Черный Чехов
Черный Чехов
Антон Павлович Чехов любил посещать бордели. Приедет в какой-нибудь город — сейчас же спрашивает: «А где тут у вас, скажите на милость, бордель?» Некоторые считают, что он там, в борделе, выдавливал из себя по капле раба. Вот такой он был ебливый писатель, а по лицу не скажешь, что ни одной бабы не пропускал. Чем это кончилось? Смотришь на фотографии последнего года его жизни — весь почернел. Отчего? Жена Книппер изменяла ему с Немировичем-Данченко. Одним словом, актриса. А Чехов очень хотел ребенка. Любил же он в сексе быть грубым, наезжал на бабу с садистскими штучками. Об этом Книппер ему в письме намекала. Ну, хорошо, она забеременела. И, слава Богу, что внематочная беременность — оказалось (он недели как доктор считал), не от него. Вот ведь какая ерунда! Но он с ней остался и дальше жить. Только весь почернел. Неприятно, конечно. В человеке все должно быть прекрасно, а он почернел. Божье наказание за бордели. А потом в Германии выпил залпом бокал шампанского и помер. Теперь мы всё знаем. Чехов — певец ничтожности человеческой жизни. Это его оригинальная писательская ниша на века, собственный фрагмент занимательной антропологии. Всякая человеческая жизнь, в самом деле, ничтожна, какой бы великой она ни была. Великие люди ничтожны своими иллюзиями. Стремление переделать мир, самолюбие, тщеславие чаще всего имеют роковые последствия. «Мое дело — маленькое»: «маленький человек», любимец русской литературы, мучительно отвратителен своими комплексами неполноценности, подозрительностью к миру. Житейская ничтожность поэта вне Аполлона — со времен Пушкина трюизм. Тайну составляет сам талант. В этой тайне копаются сотни исследователей — без толку. Однако порой такая «бестолочь» сама по себе интересна. Например, книга англичанина Дональда Рейфилда о жизни Чехова. Философу ничтожества приписана ничтожная жизнь. Получи по заслугам?

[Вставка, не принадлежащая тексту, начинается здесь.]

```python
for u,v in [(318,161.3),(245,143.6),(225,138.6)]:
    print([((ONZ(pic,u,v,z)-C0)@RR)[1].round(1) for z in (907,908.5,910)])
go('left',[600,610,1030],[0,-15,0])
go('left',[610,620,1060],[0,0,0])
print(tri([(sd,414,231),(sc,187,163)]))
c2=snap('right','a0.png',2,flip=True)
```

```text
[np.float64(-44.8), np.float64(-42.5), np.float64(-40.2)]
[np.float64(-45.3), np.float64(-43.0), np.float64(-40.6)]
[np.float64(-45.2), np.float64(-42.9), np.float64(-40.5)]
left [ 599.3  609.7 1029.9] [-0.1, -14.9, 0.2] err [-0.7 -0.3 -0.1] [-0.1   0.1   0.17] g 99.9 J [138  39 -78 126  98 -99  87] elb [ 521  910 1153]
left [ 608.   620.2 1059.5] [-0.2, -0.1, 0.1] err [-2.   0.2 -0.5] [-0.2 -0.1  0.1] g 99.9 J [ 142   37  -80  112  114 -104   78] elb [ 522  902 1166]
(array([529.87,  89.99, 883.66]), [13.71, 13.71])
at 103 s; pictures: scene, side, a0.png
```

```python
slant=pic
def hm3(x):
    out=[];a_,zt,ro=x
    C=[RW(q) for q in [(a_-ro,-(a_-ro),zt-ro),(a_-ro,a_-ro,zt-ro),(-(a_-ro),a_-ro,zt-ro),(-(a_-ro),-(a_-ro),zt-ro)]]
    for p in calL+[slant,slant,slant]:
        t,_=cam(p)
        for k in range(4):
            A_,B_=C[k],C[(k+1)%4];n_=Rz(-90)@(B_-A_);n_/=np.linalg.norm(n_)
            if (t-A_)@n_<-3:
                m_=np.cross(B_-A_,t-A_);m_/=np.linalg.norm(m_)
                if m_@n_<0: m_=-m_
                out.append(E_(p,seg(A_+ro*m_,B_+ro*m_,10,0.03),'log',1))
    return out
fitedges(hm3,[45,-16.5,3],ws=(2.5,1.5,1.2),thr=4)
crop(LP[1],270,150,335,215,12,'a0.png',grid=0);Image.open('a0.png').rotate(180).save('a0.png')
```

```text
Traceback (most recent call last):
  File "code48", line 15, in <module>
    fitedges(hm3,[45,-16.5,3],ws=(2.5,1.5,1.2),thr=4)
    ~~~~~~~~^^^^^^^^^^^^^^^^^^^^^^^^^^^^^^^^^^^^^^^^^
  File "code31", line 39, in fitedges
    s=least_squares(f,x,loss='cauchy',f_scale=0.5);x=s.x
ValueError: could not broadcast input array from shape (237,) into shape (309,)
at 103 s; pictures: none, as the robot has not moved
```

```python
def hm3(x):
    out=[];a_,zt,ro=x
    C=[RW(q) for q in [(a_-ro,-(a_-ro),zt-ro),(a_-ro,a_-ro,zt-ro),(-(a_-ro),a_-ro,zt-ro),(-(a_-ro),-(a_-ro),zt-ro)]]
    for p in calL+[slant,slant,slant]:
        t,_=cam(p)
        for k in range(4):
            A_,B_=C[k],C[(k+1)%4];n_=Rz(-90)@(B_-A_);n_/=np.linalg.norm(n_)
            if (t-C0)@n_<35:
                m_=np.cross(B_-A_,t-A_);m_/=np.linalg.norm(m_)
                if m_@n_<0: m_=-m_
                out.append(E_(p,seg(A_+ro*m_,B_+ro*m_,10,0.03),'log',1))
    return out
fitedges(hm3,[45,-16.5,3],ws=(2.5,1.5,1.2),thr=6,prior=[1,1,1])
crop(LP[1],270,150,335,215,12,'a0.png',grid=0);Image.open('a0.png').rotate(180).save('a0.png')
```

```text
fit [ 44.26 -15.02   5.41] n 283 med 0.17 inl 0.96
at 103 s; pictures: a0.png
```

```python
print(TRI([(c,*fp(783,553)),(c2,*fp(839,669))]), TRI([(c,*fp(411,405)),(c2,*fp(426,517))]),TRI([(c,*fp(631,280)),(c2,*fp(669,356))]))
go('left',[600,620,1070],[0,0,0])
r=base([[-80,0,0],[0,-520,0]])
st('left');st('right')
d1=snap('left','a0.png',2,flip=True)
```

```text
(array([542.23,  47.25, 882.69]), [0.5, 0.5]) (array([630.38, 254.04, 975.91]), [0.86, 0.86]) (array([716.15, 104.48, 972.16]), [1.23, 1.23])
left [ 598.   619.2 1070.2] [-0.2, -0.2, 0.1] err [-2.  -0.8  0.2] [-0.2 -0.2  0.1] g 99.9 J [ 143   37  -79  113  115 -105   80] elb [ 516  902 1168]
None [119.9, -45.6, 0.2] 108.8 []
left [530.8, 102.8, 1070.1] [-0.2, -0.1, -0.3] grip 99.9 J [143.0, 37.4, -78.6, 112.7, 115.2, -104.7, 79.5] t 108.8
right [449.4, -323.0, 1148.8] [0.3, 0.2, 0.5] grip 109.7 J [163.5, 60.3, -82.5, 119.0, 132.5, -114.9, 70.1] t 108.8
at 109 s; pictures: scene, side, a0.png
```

В какую лупу, в какой микроскоп-телескоп смотреть, чтобы увидеть реального человека? В русской антропологической традиции преобладает банальное манихейство: мы одинаково слепо любим и ненавидим. Во имя чувств мы готовы на любые подтасовки. Вечный спор о том, с чего начинается писатель и нужно ли вообще знать о его жизни, в наше время идет в тандеме откровения и откровенности, быта и бытия. Посторонний взгляд иностранного исследователя всегда поражает туземцев вуайеризмом. Кому нужен голый, больной, несчастный, обманутый женой Чехов? Нужно ли отнимать у нас последние идеалы?
В русском комментарии к «Улиссу» приводится мазохистское письмо Джойса к Норе и говорится, что Джойс, как и Блум, любил порку. Подумаешь! В зеркальном же отражении брутального Чехова следует вымарать как опечатку. Что позволено иностранному быку, то не позволено нашему Зевсу. Чехов — наш рулевой. Но вместо Чехова, который учит не обращать внимания на пролитый соседом на стол соус, мы получаем обломки кораблекрушения — вполне британский образ мореходства. Новый, неведомый Чехов выходит из морской пучины растерянным монстром и тянет к нам руки: пожалейте меня!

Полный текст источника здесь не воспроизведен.